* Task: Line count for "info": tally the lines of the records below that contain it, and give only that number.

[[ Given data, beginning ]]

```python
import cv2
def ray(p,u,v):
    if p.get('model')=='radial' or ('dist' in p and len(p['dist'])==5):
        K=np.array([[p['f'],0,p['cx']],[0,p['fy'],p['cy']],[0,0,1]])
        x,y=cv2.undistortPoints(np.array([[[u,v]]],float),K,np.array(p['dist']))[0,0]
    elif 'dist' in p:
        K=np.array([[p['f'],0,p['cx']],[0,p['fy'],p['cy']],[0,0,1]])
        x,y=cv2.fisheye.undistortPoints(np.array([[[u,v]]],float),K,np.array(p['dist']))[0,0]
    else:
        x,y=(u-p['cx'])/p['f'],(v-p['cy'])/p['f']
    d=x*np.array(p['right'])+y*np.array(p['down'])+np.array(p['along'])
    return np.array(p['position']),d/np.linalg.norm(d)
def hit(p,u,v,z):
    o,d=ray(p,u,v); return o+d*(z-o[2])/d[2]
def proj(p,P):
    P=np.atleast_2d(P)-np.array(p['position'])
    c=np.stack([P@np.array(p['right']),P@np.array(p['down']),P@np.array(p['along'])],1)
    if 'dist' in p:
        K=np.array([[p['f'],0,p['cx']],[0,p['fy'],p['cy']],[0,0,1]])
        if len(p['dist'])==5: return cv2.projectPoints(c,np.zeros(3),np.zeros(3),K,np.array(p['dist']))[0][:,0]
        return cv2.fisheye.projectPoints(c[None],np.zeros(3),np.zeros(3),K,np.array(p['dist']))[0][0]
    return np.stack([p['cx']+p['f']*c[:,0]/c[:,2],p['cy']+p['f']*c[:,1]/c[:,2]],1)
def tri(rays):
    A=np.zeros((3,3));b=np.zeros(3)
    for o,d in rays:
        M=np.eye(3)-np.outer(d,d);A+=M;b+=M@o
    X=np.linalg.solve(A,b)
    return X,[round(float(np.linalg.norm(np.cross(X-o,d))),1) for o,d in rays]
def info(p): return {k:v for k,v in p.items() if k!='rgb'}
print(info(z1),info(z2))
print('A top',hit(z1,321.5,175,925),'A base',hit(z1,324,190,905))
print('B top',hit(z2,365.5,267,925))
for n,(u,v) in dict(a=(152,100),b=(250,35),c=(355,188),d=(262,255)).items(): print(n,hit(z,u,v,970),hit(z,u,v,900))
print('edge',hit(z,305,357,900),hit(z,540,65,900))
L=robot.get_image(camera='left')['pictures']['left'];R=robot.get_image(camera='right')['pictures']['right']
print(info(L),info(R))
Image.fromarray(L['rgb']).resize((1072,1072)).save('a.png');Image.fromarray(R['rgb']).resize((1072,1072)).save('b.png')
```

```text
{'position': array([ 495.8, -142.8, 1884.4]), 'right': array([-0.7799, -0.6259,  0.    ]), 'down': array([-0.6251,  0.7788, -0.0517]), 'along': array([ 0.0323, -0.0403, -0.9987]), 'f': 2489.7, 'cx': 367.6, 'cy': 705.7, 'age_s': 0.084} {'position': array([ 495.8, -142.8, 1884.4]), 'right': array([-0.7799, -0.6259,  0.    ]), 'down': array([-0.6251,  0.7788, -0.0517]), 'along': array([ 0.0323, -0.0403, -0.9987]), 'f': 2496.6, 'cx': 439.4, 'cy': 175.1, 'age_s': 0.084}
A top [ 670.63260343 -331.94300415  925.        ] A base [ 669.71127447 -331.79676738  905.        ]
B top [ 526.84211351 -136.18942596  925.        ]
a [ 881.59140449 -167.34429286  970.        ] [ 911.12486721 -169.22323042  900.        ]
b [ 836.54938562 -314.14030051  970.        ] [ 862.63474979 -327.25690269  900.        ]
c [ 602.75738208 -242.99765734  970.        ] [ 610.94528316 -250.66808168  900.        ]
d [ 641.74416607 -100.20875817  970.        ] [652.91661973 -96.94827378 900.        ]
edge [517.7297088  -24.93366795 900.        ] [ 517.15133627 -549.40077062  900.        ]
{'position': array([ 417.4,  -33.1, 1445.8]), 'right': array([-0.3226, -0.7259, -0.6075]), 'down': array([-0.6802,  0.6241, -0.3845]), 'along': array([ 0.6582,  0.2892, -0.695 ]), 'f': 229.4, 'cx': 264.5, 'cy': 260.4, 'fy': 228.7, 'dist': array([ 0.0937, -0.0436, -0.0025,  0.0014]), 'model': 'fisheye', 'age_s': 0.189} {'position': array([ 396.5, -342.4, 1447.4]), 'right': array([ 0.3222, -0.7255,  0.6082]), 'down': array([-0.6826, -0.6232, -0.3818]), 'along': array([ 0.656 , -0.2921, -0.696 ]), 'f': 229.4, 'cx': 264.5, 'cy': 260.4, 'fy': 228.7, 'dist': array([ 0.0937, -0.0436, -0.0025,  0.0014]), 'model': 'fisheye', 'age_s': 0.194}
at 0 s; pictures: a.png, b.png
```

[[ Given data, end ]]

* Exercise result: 3